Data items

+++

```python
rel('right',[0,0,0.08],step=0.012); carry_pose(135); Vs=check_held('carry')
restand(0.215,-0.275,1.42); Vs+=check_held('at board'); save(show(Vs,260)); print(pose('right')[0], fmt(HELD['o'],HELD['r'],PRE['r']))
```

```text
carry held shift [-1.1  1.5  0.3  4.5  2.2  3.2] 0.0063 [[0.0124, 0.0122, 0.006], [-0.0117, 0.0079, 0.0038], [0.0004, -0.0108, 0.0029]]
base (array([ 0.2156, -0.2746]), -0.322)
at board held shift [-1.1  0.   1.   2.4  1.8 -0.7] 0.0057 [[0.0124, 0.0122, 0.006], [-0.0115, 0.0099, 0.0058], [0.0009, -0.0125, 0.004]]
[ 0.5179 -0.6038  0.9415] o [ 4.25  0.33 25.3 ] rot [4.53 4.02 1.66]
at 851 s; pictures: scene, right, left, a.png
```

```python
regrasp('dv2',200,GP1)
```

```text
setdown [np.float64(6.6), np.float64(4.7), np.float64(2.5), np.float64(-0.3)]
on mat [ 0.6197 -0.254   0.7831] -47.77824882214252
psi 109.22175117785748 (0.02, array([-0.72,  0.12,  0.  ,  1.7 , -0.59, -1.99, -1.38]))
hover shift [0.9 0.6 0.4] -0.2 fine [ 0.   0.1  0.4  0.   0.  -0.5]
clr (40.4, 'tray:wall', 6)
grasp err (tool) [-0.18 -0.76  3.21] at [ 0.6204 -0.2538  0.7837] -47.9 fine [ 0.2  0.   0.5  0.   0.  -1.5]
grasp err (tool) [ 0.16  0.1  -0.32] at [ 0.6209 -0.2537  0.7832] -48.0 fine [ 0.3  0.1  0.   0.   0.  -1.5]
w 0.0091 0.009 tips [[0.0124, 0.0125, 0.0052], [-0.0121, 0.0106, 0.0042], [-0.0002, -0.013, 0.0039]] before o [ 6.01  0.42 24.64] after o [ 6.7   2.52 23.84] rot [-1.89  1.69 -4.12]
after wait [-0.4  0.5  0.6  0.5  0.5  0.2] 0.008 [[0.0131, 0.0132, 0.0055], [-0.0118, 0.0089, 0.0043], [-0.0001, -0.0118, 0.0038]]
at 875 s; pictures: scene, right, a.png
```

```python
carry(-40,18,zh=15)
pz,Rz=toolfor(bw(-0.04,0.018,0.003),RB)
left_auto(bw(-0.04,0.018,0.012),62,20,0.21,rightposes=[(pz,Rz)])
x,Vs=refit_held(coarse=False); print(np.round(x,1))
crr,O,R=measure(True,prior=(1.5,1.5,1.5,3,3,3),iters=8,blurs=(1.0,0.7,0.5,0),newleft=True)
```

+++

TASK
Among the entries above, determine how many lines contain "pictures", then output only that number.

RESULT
2